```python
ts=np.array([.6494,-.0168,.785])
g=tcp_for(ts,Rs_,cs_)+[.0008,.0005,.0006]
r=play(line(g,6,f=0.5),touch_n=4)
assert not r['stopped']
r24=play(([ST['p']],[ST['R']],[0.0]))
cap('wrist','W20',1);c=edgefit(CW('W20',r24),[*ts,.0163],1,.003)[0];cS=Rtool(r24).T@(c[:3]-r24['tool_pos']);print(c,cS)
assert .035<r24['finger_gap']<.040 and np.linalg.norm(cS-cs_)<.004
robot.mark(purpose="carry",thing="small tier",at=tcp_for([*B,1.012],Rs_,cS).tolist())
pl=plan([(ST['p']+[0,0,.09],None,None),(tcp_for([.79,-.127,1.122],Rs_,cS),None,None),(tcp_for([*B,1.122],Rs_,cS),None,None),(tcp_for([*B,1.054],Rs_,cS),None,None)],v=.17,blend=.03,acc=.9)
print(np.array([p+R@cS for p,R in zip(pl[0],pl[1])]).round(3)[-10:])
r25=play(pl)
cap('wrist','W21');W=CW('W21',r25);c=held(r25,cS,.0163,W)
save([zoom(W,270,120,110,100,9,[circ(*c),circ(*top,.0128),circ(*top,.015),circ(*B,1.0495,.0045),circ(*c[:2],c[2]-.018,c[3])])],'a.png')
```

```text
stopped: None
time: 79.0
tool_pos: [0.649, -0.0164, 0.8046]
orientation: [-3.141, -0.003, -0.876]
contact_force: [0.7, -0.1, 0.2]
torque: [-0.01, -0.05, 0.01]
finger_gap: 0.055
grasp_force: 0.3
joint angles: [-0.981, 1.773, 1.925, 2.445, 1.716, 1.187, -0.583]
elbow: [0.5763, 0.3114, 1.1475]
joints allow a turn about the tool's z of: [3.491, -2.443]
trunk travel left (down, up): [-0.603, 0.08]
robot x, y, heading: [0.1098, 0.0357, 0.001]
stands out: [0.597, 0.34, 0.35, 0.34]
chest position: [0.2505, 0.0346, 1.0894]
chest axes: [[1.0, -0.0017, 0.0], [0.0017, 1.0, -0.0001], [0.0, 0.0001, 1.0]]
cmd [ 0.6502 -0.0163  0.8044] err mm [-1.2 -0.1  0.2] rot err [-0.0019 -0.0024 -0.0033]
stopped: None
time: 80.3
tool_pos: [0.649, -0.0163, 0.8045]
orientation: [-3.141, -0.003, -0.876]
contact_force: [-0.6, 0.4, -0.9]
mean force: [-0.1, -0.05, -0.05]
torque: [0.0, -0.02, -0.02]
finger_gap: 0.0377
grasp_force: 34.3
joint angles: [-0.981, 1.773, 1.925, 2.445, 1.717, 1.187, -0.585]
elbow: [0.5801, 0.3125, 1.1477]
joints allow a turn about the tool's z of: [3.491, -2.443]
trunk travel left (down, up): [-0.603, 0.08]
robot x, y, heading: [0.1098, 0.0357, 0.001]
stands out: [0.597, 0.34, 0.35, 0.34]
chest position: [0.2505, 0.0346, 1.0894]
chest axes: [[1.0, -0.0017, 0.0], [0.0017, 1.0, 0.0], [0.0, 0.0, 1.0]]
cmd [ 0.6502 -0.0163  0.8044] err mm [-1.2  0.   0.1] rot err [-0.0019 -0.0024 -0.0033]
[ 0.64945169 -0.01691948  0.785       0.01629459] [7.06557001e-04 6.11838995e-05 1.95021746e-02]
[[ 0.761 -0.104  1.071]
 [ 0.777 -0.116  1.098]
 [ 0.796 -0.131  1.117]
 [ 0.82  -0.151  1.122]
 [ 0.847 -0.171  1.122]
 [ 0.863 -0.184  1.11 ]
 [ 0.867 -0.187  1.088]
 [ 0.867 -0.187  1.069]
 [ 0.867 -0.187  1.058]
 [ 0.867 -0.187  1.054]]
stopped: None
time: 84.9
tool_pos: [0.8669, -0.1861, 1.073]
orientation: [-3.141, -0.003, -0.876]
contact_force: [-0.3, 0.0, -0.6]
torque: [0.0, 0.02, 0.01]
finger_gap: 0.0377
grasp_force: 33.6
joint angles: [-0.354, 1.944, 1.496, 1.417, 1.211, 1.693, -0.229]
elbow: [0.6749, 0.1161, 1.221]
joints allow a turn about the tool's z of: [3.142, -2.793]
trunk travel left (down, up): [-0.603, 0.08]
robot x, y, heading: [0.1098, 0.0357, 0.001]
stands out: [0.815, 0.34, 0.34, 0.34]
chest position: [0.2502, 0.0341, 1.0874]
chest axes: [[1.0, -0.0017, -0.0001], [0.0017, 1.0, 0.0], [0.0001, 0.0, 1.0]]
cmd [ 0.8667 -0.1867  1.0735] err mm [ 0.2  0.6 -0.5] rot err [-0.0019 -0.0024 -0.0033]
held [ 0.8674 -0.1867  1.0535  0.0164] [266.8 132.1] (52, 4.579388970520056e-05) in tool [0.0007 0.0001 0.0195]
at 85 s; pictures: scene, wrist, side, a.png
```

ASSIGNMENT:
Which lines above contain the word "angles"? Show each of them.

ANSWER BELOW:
joint angles: [-0.981, 1.773, 1.925, 2.445, 1.716, 1.187, -0.583]
joint angles: [-0.981, 1.773, 1.925, 2.445, 1.717, 1.187, -0.585]
joint angles: [-0.354, 1.944, 1.496, 1.417, 1.211, 1.693, -0.229]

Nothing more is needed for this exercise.